Construction cost inflation since 2021 has been substantial. Residential replacement costs in hail-heavy states increased 25 to 40 percent between 2020 and 2024, driven by lumber, steel, roofing labor, and material costs. Legacy vulnerability curves calibrated on pre-2021 claims data embed lower replacement costs than the current exposure base, understating expected loss at a given damage ratio. Some carriers have addressed this through blanket inflationary adjustments to their exposure databases, but these adjustments interact unpredictably with legacy vulnerability curves that were not designed to be inflation-indexed. The result is a systematic underestimate of the gross loss for high-intensity events, precisely the events where the mismatch between modeled and actual replacement cost is largest.
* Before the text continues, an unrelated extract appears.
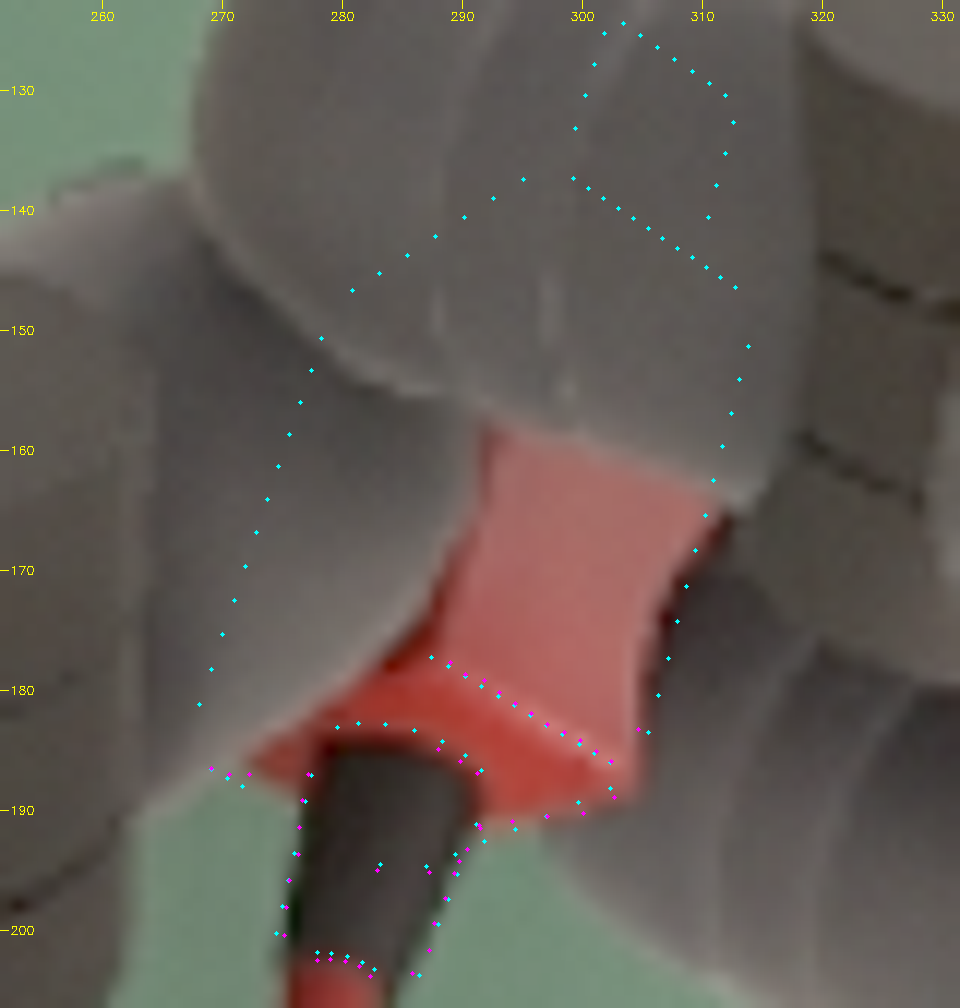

Post-event loss amplification has intensified in a way that correlates with event size. The concentration of SCS losses in a smaller number of high-damage events, rather than a broader distribution of moderate events, creates demand surge pressure that compounds the underlying physical loss. The March 2025 outbreak's $8 to $10 billion in insured losses was the largest SCS event in the modern record, and the contractor and adjuster capacity strain it created in the affected 26-state corridor carried into Q2 2025, inflating ALAE and ULAE on claims that were not initially extraordinary in severity. A model that does not embed post-event loss amplification as a function of event size will consistently understate the ultimate loss for the events that matter most to aggregate cat programs.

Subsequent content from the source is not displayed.